Luke 6


Reading Luke and Acts in 2020

Week 6  |  Luke 6

Luke 6 Reflections and Questions

By Rev. Juan Quintanilla

Luke was a medical doctor and also a gentile which gives him a unique distinction as a New Testament writer. Not being a Jew, he had a different perspective on life, humanity, the world, and Jesus Christ, so this gospel is written with gentiles in mind. 

As I meditated on this chapter, l felt impacted by the short but powerful sermon. The new values are kingdom values.
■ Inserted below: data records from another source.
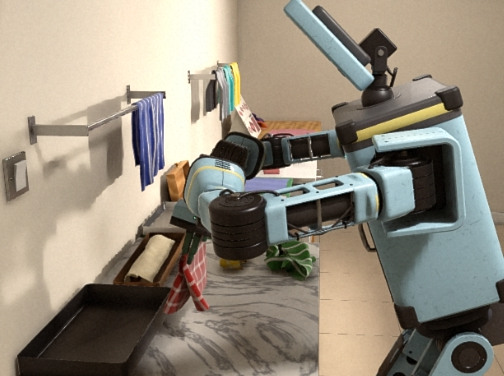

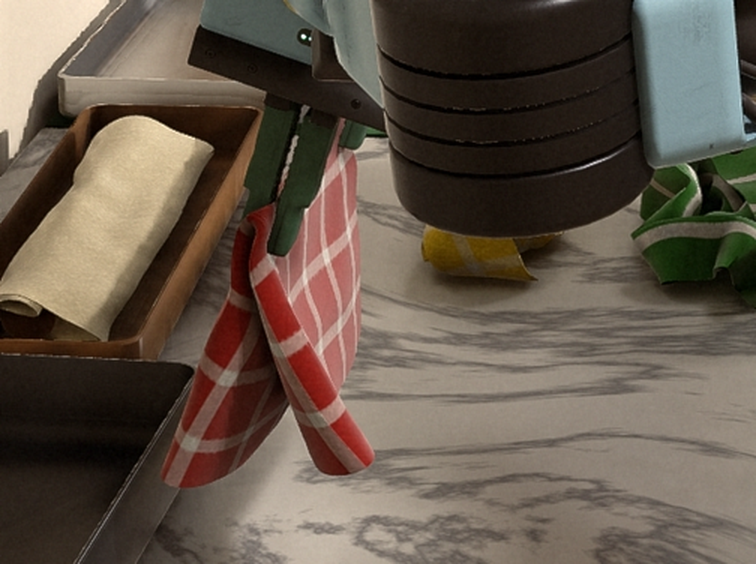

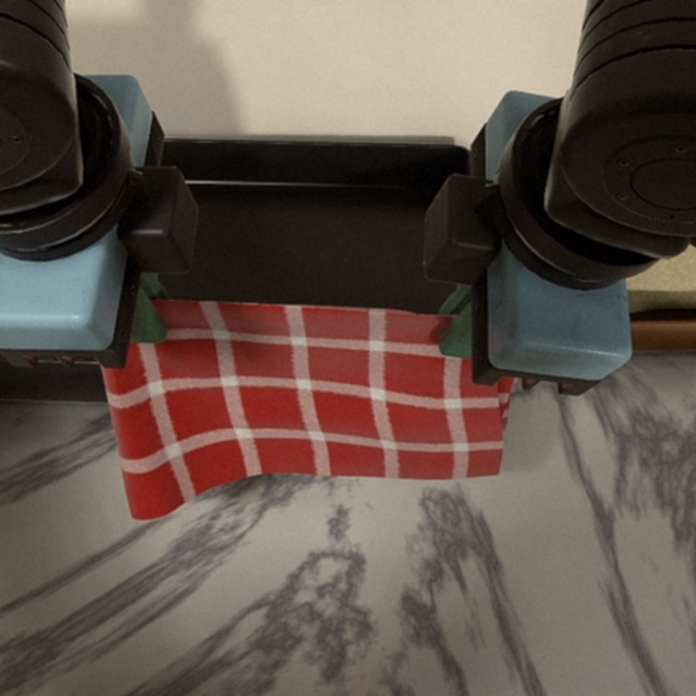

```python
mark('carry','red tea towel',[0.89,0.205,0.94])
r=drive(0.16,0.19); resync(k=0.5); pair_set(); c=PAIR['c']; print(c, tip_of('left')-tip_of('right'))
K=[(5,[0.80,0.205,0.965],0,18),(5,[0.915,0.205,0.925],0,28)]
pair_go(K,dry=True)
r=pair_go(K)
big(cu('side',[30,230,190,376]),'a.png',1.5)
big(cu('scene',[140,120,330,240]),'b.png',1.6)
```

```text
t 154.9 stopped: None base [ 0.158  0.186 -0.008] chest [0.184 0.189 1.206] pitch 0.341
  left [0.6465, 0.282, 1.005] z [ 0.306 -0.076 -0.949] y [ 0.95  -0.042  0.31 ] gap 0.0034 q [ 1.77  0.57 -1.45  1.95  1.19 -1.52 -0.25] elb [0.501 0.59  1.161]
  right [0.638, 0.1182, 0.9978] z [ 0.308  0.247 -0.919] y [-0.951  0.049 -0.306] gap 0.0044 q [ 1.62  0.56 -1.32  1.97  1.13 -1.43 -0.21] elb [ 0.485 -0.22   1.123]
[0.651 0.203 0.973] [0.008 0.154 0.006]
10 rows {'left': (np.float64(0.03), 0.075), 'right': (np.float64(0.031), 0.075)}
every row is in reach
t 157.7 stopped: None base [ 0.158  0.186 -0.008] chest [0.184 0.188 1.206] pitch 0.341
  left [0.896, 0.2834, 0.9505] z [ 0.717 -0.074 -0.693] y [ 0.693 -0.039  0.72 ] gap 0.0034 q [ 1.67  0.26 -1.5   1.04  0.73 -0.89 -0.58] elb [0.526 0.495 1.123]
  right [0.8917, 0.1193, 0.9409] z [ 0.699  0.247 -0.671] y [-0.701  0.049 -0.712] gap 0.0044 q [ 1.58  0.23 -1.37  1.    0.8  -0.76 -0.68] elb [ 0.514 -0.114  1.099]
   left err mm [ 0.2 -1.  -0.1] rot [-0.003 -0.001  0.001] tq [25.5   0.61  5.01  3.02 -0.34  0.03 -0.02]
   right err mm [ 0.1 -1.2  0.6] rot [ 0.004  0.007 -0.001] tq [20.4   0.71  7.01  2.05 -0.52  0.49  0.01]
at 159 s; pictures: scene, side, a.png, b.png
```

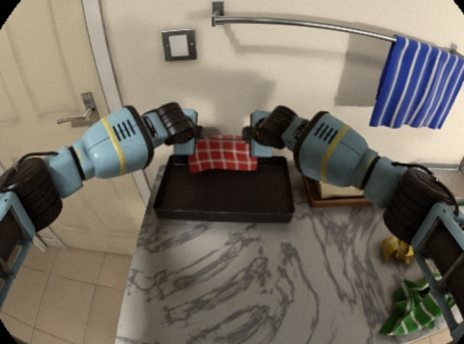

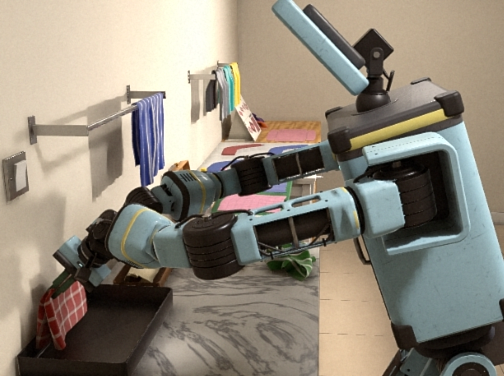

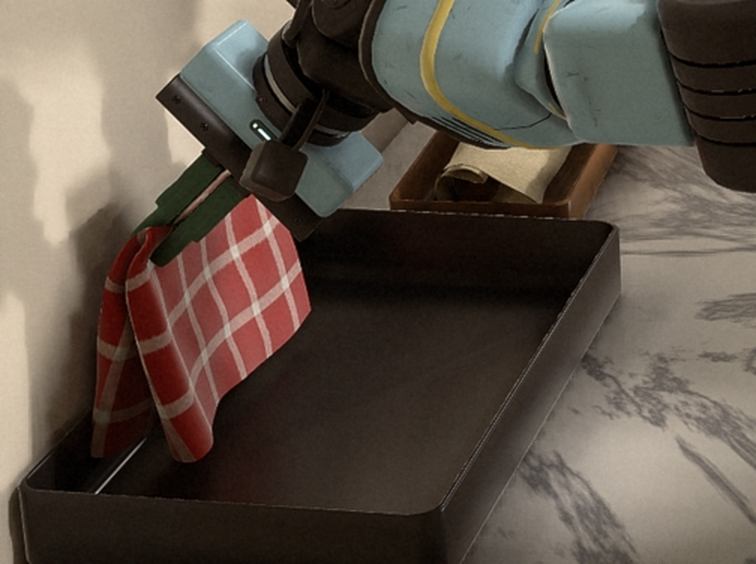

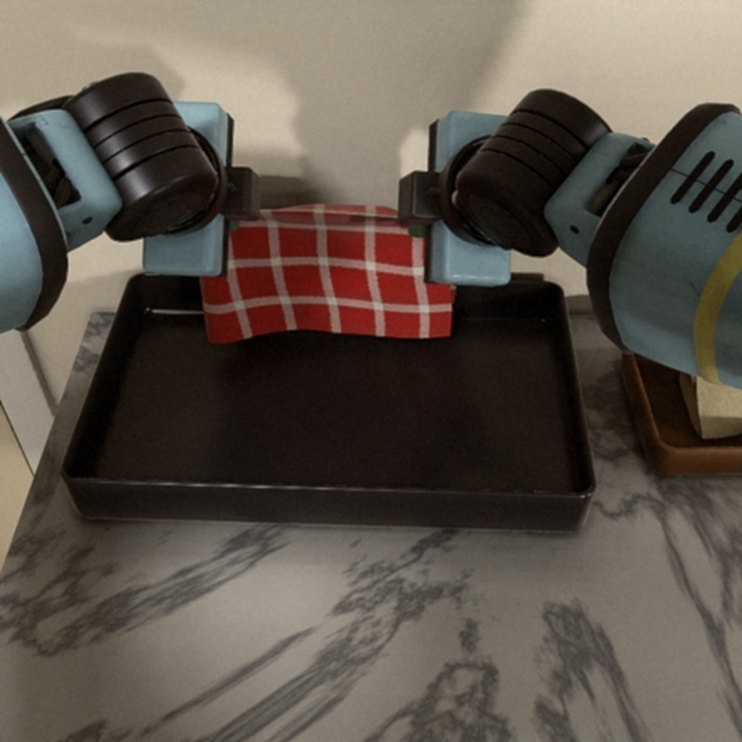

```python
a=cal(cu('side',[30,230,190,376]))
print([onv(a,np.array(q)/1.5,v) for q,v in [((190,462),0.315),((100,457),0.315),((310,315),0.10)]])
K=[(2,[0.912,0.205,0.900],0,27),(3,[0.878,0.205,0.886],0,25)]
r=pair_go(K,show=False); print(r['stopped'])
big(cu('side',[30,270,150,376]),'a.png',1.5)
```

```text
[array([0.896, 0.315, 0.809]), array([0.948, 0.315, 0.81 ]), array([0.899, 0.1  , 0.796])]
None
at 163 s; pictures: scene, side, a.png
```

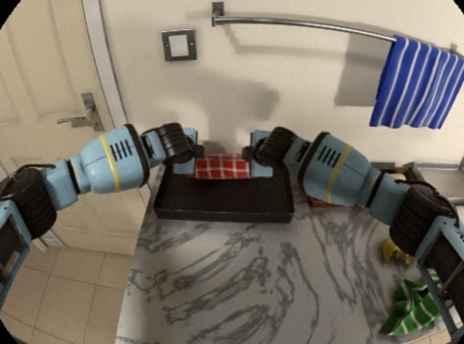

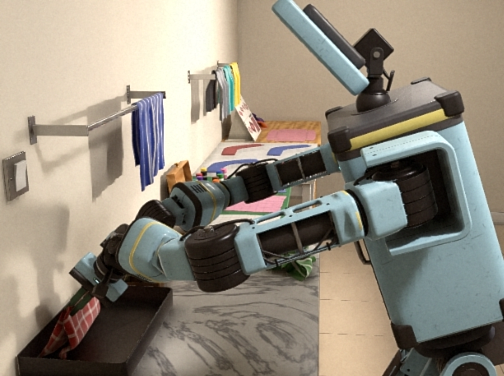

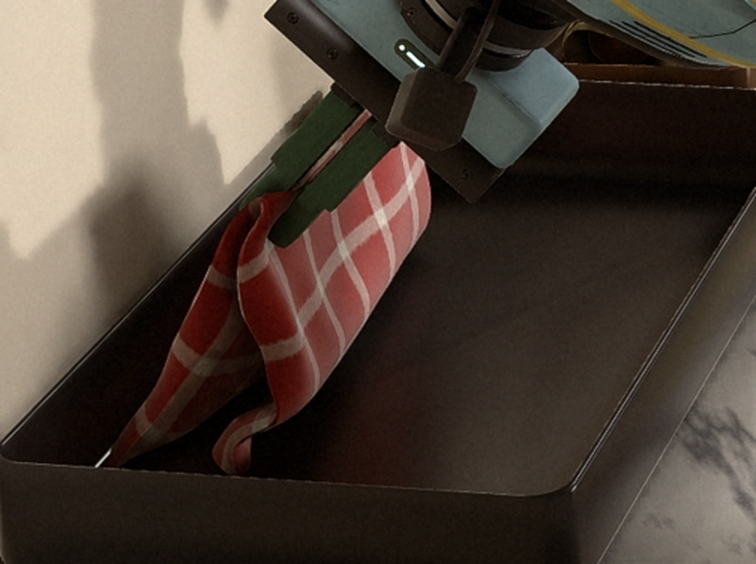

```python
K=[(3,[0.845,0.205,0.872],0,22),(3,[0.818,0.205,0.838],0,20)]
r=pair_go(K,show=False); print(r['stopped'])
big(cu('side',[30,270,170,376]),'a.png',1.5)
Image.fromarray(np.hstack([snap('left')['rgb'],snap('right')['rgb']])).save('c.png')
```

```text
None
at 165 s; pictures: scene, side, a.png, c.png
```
In life, we tend to look for answers to our questions, yet in this chapter there are very interesting questions asked by Jesus. Luke 6 is full of questions that will reveal how the new values challenge the old values of the world, so get ready!

The chapter began with two incidents where Jesus challenged the sabbath, holding people’s needs as more important than the moral law. Jesus quoted the Old Testament to the Pharisees, referencing when David ate consecrated bread. The disciples are hungry. 

The first question came when the Pharisees asked Jesus: “Why are you doing that, breaking a Sabbath rule?”

According to the Pharisees, Jesus’ disciples “broke” the Sabbath. “..His disciples began to pick some heads of grain, rub them in their hands and eat the kernels. Some of the Pharisees asked, “Why are you doing what is unlawful on the Sabbath?”  Jesus answered them, “Have you never read what David did when he and his companions were hungry? …

Of course, they knew. But by questioning them and quoting the Old Testament, he makes the point that if it was okay then, it is okay now to see beyond the sabbath. The value is to deal with hunger in a practical way. 

Jesus asked:
  • "Haven’t you read what David and his companions did when they were hungry?"
  • "Here’s a question for you: Is it legal on the Sabbath to do good or to do evil, to save life or to destroy it?"
  • “Let me ask you something: What kind of action suits the Sabbath best? Doing good or doing evil? Helping people or leaving them helpless?”
  • "If you only love the lovable, do you expect a pat on the back? Run-of-the-mill sinners do that. If you only help those who help you, do you expect a medal? Garden-variety sinners do that. If you only give for what you hope to get out of it, do you think that’s charity? The stingiest of pawnbrokers does that."
  • “Why are you so polite with me, always saying ‘Yes, sir,’ and ‘That’s right, sir,’ but never doing a thing I tell you?"

“The question is the answer.”
― Thomas Vato, Questology

In a second incident in this chapter, a man was there whose right hand was shriveled. "The Pharisees and the teachers of the law were looking for a reason to accuse Jesus, so they watched him closely to see if he would heal on the Sabbath. Then Jesus said to them, “I ask you, which is lawful on the Sabbath: to do good or to do evil, to save life or to destroy it?”

Again, it was a rhetorical question so that they could understand the value of being well. In other words, a person is more valuable than moral law.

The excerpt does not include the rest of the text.